Hello, Gentle Readers,

Have any of you all written flash romance fiction? I read about an editor whose father was a ‘traveling minister.’ In Oklahoma mountain-speak, that means a revival/tent preacher. I was at the keyboard immediately and just 4 days later, I sent it in to a Flash F house.


This was another story about the deep south of Oklahoma. It’s about the Book of Revelations’ creating a runaway marriage. In 1,000 words.

I don’t think it’s my normal editors’ dream submission. Might be too … weird. What do you think?


After thinking it over I submitted it as Mainstream Flash Fiction, for a similar reason.  Although it did have a happy ending, the Book of Revelations and an Oklahoma Tent Revival aren’t the near-slapstick fare that sometimes hits the Romance shelf these days.  Not much snappy dialogue, either, because people talk very slowly down there, especially the folks below the poverty line who go to revivals.



Plenty of accurate dialogue and local color went into this 4-page story. Grit and realism…


Technique-wise, I wrote in Close/Limited Omniscience, 3rd person.  I broke the pov into two scenes, making the heroine start the story.  I made sure to use her name in the first sentence, too, to avoid any reader confusion.  The girl, Liddie, was talking from her world.


Next section was ‘his.’  It clearly began with his name, immediately, and his masculine country voice was doing the talking.


Romance novelist Christie Craig emphasizes that characters should sound whatever sex you’ve written them to be.  This was easy, because the action/plot had clarified that he was financially stable and she wasn’t.  That he was a farmer and she was a preacher’s daughter.  And so on (as my Chinese students said).
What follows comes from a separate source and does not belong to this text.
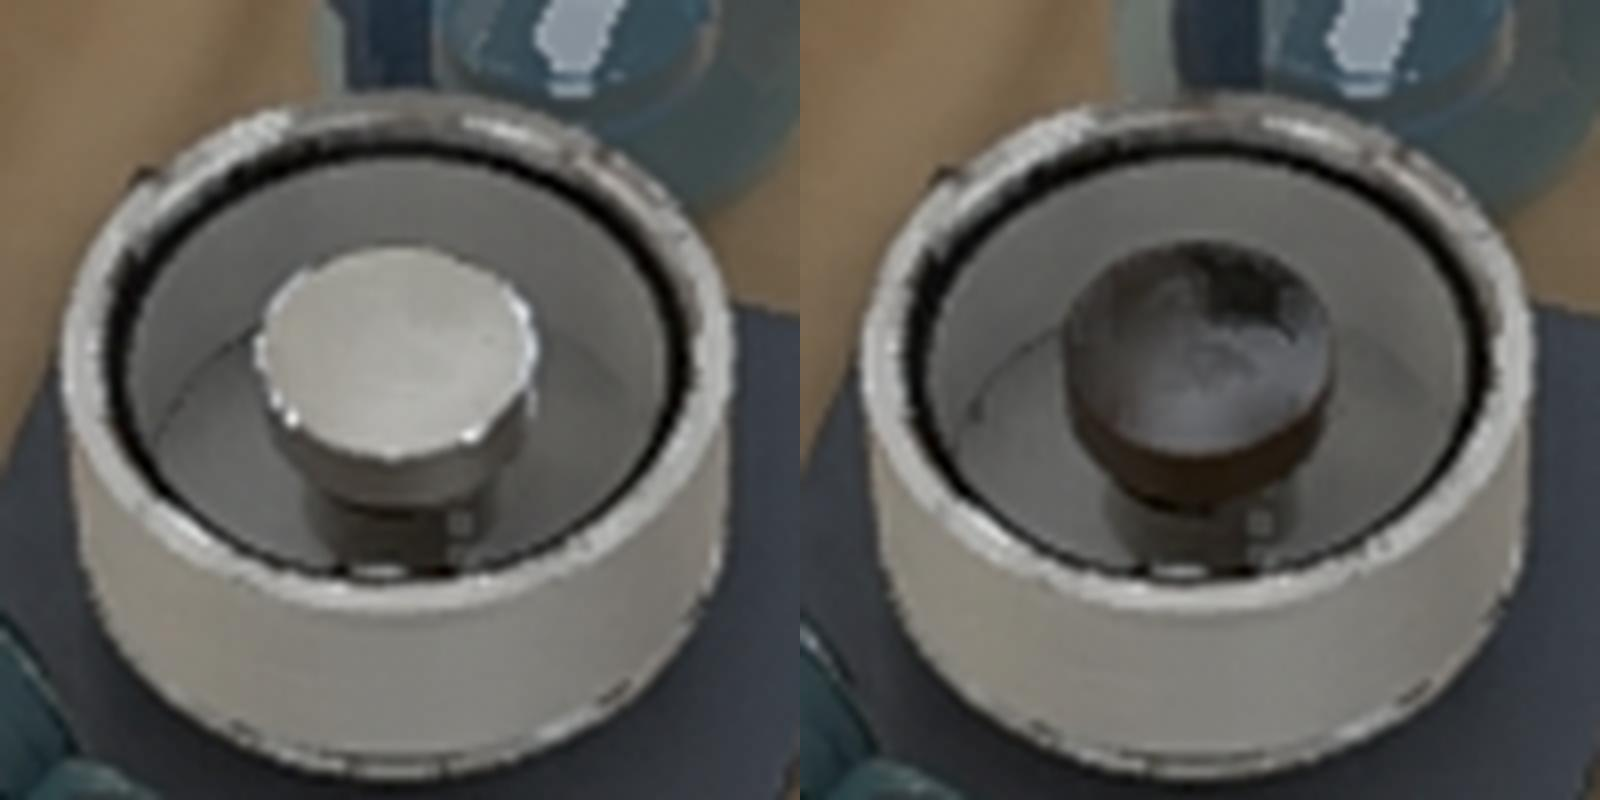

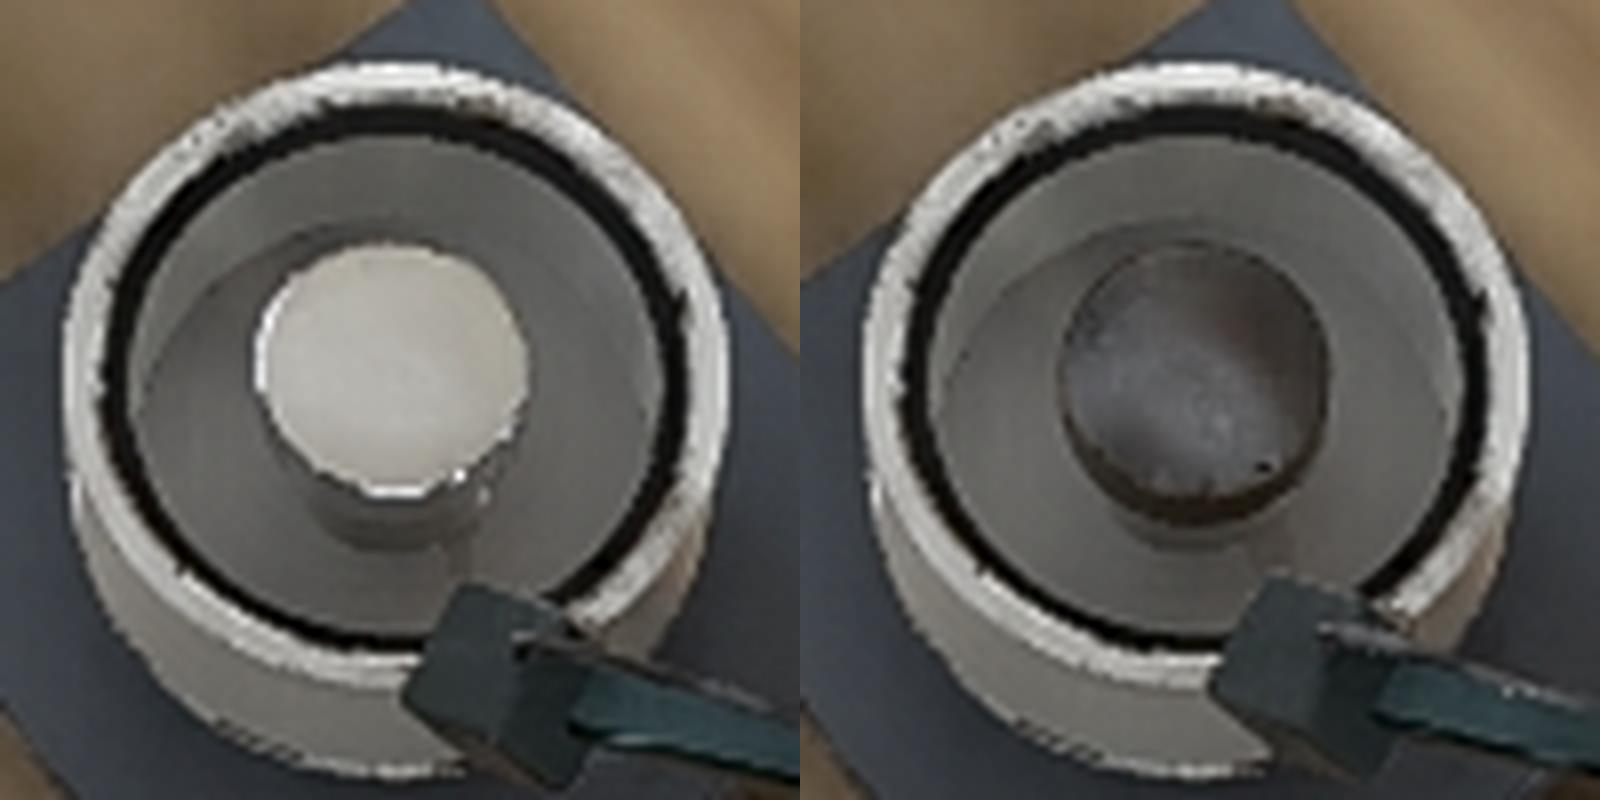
The hero’s section was more cheerful, too, and easier to write; I’d gone through all their tribulations already.  SPOILER FOLLOWS.

Now the happy couple was just sailing along together.


This was actually hard work.  I didn’t have to do much research, but it called for remembering things I wanted to just forget — like the harshness and narrow-minded people we all run across.


Therefore,  I’ll be glad to write a flippant, cheery Regency romance now!